Objective: To investigate the possible protective effect of EGCG and/or CoQ10 against aluminium-induced neurotoxicity presenting symptoms that mimic AD in both normally-fed (NF) and protein malnourished (PM) rats.
Methods: Ten groups of rats were used; five for NF (20% casein) and the same for PM (10% casein). Both NF and PM groups received daily for four weeks; either saline for control or AlCl3 (70 mg/kg, I.P) for AD induction groups, treated groups received together with AlCl3 either EGCG (10 mg/kg, I.P), CoQ10 (200 mg/kg, P.O) or combination of both. Histopathological changes in the brain and biochemical changes in Aβ, Acetyl cholinesterase (ACHE) as well as oxidative parameters (MDA, SOD, TAC) were evaluated for all groups.

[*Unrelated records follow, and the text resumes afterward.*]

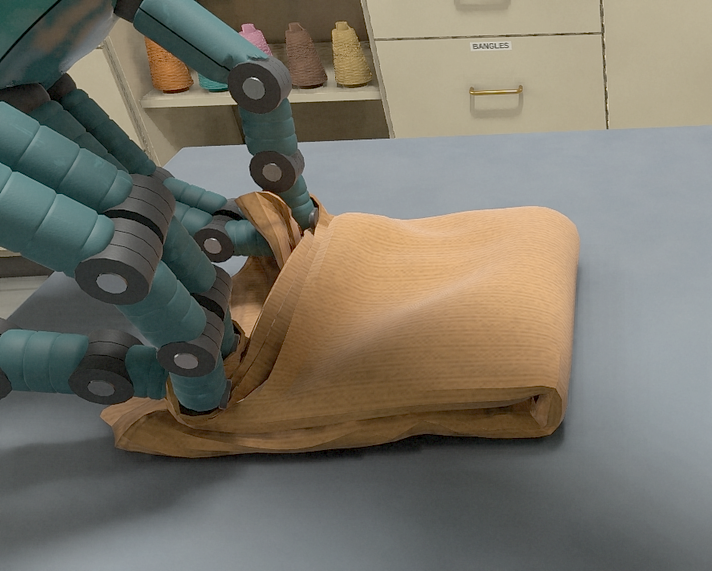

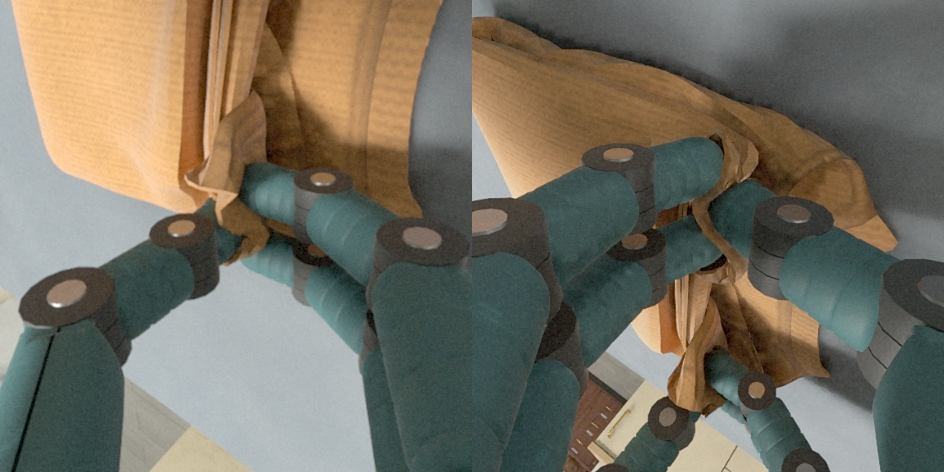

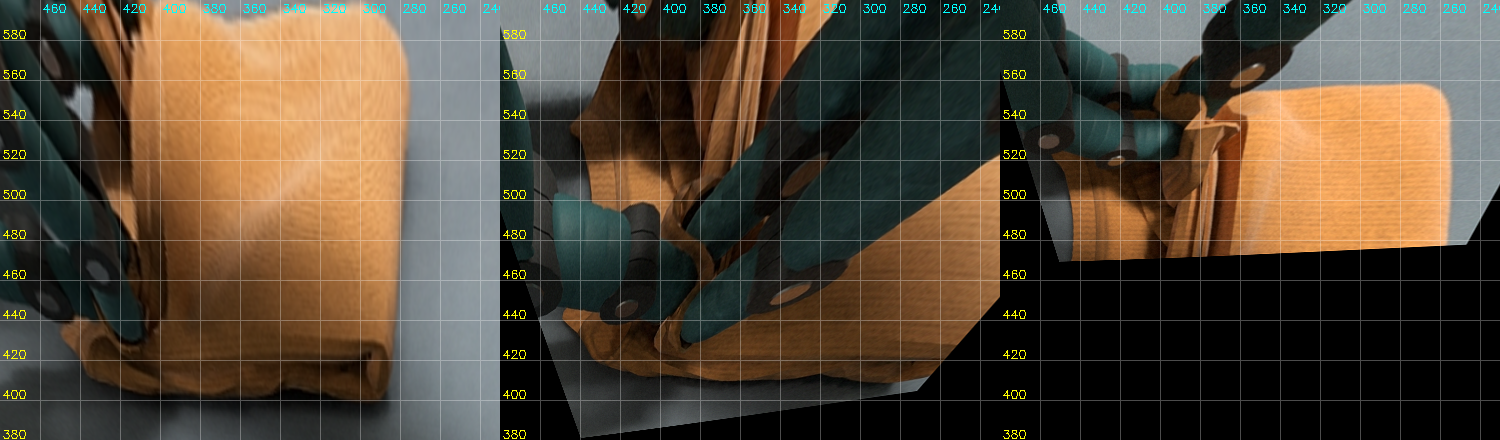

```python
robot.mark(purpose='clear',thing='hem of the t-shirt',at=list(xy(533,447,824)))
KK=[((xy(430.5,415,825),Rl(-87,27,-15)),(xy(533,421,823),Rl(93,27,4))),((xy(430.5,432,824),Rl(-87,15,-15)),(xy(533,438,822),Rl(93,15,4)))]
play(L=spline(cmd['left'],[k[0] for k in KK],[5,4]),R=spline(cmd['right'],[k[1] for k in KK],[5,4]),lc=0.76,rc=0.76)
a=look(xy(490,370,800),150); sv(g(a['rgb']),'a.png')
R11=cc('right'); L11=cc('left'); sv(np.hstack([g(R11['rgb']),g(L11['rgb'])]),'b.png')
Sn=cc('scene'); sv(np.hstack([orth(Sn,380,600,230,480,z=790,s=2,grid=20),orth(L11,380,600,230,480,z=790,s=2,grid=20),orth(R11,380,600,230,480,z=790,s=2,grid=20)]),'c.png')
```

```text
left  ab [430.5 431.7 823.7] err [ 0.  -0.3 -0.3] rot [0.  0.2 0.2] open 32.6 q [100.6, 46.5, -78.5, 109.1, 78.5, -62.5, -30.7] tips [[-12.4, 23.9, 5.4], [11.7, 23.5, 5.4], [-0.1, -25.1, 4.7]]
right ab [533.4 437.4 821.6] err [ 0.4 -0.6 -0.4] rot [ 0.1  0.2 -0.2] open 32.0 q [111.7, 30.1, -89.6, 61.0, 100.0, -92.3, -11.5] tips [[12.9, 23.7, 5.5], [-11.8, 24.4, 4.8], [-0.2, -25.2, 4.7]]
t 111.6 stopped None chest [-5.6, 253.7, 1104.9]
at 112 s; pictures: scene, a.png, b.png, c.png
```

Results: The study revealed that, brain neurological damage characterizing induction of AD as indicated by histopathological changes in the brain and the increase in Aβ, ACHE and MDA as well as the decrease in SOD and TAC was more pronounced in PM rats. Administration of EGCG and/or CoQ10 during induction of AD showed protective effect in both NF and PM rats as indicated by the decreased Aβ, ACHE, MDA together with the increased SOD, TAC and confirmed by histo pathological examinations in different brain regions. However, the effect of combined treatment was more pronounced in both NF and PM rats.
Conclusion: PM is a risk factor in induction of AD, EGCG and CoQ10 combined therapy has marked protective effects during induction of AD in both NF and PM rats rather than each individual treatment.